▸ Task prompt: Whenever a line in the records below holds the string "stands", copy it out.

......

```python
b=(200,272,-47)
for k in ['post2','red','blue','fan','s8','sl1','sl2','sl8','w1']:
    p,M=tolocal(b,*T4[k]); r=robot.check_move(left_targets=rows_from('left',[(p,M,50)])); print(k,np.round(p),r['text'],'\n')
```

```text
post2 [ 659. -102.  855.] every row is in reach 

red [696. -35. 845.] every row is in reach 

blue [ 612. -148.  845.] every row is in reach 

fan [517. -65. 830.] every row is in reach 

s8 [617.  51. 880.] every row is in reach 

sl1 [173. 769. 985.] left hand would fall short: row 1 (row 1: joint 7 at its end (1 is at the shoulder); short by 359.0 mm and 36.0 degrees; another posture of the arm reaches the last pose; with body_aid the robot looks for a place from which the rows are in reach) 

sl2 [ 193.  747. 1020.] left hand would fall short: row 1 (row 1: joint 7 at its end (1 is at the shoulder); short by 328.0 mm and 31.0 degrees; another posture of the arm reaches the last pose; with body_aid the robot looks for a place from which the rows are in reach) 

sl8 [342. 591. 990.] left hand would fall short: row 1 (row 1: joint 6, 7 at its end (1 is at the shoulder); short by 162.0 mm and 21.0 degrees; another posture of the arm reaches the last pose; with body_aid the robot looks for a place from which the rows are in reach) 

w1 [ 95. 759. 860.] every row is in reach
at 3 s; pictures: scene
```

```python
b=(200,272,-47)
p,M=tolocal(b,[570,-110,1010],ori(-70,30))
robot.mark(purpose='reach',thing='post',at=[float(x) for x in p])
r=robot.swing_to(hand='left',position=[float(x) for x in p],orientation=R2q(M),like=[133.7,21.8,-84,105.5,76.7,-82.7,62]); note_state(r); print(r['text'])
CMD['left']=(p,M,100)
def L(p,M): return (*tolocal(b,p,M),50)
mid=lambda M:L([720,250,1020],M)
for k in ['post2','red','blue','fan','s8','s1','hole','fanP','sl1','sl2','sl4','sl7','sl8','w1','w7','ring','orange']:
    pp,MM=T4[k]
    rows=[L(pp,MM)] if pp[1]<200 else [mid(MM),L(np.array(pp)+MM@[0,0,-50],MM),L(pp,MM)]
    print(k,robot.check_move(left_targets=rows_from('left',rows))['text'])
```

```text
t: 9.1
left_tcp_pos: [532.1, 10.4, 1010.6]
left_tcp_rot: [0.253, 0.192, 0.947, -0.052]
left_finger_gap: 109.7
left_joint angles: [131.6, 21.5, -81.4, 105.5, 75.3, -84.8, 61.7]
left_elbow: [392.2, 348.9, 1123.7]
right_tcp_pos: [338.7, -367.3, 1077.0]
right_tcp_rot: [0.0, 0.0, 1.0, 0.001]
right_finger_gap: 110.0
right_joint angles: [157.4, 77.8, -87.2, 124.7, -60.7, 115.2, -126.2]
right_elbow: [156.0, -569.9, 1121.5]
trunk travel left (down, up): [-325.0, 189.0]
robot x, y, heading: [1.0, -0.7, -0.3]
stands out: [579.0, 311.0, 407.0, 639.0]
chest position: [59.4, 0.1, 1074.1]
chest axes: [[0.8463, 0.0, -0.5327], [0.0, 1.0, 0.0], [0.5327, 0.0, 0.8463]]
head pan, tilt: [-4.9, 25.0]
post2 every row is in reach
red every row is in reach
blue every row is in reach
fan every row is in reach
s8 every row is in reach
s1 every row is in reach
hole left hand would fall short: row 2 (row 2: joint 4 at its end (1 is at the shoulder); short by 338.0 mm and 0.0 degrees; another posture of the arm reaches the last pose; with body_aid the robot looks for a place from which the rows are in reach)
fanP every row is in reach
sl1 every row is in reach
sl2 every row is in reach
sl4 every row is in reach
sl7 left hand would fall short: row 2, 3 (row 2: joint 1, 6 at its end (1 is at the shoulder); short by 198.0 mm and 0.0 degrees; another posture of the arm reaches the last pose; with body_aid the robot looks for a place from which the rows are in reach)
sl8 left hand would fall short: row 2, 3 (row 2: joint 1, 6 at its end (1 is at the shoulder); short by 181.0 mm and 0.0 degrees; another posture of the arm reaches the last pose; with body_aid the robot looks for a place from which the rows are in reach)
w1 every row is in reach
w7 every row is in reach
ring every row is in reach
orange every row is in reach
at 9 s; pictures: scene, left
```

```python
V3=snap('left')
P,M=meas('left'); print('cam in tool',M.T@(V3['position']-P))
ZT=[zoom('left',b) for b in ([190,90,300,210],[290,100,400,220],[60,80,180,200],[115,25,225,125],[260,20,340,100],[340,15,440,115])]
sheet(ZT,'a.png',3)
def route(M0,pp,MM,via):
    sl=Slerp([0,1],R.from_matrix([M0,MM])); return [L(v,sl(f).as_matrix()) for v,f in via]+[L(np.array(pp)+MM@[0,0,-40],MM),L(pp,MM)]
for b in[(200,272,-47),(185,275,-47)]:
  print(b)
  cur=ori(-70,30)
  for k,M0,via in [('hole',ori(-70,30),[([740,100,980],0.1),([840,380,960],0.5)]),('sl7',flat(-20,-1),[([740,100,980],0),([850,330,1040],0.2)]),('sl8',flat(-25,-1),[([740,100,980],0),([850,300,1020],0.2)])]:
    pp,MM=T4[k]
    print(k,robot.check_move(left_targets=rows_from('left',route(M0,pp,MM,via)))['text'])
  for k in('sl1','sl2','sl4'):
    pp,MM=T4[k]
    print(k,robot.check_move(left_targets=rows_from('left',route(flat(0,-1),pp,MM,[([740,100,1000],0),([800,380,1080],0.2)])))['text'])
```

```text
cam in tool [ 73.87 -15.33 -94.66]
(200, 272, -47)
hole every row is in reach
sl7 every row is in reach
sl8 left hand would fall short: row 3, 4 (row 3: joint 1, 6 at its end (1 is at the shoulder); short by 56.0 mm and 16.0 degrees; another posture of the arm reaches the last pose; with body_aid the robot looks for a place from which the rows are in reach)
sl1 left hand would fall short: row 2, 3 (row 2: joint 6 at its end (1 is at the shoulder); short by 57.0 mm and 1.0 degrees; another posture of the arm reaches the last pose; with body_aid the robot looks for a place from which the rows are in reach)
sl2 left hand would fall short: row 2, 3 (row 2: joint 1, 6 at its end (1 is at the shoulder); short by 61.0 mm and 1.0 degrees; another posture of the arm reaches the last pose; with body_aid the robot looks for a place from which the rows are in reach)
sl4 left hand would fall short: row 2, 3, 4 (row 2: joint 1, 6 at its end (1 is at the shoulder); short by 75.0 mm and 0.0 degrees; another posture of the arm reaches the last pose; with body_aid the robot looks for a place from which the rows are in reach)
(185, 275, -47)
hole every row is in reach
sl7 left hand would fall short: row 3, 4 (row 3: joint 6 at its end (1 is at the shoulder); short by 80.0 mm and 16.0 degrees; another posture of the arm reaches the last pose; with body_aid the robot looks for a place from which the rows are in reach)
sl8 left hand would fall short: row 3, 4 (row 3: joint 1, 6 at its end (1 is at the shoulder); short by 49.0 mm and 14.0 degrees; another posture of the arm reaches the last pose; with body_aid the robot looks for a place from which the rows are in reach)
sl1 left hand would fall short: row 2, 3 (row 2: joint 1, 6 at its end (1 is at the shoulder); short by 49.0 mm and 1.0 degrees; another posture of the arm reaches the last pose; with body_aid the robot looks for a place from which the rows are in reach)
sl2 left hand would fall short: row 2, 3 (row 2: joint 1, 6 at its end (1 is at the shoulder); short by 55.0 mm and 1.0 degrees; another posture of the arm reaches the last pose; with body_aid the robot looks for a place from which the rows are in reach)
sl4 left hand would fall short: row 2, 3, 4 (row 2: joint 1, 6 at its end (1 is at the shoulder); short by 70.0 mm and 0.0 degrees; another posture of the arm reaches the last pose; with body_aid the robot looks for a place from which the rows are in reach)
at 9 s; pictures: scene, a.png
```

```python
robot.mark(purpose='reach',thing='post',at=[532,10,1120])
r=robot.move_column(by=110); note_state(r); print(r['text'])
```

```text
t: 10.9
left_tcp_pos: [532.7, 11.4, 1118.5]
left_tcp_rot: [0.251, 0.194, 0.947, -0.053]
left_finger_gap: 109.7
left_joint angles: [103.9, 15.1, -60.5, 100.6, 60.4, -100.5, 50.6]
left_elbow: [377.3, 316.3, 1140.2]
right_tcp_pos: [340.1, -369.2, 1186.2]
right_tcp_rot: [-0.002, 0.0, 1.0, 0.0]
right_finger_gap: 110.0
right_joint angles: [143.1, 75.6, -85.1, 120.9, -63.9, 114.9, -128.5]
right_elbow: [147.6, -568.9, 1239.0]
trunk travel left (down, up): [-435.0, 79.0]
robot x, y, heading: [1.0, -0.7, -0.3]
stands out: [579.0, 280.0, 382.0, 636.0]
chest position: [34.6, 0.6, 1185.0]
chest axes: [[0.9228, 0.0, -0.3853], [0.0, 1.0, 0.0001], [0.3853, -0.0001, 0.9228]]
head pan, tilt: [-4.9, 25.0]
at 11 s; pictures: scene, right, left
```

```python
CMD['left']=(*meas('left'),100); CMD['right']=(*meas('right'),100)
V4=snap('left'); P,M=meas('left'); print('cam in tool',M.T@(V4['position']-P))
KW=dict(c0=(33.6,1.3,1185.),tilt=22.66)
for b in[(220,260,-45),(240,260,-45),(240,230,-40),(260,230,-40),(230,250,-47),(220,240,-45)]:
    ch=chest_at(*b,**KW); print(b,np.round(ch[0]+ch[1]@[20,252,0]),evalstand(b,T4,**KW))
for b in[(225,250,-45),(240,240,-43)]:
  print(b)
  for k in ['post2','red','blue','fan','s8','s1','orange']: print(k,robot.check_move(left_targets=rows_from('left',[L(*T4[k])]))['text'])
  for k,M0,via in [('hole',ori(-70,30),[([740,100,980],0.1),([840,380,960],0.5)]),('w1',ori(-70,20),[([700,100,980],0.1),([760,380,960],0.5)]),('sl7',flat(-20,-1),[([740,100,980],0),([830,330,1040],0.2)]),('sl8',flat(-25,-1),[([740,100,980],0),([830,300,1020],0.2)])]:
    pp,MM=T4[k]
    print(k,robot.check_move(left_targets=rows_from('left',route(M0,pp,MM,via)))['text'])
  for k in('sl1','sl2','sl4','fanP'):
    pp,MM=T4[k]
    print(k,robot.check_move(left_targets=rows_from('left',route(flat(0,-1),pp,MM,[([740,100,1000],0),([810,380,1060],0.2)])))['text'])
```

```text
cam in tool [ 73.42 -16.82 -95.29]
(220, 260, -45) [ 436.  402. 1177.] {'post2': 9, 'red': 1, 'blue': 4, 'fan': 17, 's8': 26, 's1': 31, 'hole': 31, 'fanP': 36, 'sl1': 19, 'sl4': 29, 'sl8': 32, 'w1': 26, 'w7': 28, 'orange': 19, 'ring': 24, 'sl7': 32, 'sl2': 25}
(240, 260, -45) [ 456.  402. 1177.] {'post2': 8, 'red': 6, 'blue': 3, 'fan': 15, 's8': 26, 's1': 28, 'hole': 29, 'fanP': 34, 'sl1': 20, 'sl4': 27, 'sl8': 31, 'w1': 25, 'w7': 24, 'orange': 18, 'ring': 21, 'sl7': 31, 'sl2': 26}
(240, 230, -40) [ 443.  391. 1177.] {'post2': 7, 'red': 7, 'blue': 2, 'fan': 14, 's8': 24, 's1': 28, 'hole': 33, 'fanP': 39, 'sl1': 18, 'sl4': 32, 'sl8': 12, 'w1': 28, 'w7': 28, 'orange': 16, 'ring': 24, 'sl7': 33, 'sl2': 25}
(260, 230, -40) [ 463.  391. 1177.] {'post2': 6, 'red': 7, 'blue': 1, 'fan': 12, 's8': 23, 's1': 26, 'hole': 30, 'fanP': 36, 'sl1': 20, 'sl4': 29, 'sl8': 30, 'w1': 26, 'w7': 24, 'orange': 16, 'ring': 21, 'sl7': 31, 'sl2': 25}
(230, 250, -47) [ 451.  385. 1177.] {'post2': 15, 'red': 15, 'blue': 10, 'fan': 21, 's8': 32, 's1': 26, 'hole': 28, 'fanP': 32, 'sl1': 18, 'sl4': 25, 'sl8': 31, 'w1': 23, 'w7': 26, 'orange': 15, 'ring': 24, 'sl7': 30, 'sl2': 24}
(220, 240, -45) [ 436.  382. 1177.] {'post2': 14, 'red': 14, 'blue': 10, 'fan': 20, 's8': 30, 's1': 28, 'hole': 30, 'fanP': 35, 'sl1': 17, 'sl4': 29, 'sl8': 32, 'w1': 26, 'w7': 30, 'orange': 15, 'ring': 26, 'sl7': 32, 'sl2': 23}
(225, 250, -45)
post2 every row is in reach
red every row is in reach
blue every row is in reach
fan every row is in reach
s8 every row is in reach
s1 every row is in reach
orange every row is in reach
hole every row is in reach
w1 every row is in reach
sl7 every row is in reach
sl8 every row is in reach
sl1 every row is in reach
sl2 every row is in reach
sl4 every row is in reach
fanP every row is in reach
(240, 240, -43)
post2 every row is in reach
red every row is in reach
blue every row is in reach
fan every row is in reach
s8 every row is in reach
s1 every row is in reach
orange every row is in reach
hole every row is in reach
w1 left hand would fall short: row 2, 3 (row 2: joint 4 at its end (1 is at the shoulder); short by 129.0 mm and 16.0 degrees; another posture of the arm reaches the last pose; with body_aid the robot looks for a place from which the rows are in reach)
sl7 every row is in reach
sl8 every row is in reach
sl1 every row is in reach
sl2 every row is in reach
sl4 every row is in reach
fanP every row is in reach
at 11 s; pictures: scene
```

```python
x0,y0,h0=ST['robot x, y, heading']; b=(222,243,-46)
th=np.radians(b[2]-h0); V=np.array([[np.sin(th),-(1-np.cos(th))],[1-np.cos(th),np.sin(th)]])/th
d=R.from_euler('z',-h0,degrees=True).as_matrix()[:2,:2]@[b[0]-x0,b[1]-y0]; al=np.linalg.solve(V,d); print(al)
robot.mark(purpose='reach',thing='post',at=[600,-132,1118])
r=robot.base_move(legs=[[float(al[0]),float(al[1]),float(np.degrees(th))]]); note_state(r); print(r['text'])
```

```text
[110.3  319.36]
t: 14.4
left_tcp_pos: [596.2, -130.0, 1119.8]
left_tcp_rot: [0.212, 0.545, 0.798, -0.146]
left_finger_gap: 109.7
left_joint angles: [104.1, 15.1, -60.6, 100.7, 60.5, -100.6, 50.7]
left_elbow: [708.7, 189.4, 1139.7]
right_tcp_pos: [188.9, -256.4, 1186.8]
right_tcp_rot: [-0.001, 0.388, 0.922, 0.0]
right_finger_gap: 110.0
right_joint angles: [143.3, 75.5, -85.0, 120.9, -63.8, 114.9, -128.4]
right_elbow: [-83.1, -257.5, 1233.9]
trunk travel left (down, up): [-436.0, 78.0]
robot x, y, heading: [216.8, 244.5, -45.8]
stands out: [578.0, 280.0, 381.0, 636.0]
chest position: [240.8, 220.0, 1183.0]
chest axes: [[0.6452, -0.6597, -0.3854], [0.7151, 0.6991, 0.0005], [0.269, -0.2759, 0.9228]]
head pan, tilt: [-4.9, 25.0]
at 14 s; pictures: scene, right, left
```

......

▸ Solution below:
stands out: [579.0, 311.0, 407.0, 639.0]
stands out: [579.0, 280.0, 382.0, 636.0]
stands out: [578.0, 280.0, 381.0, 636.0]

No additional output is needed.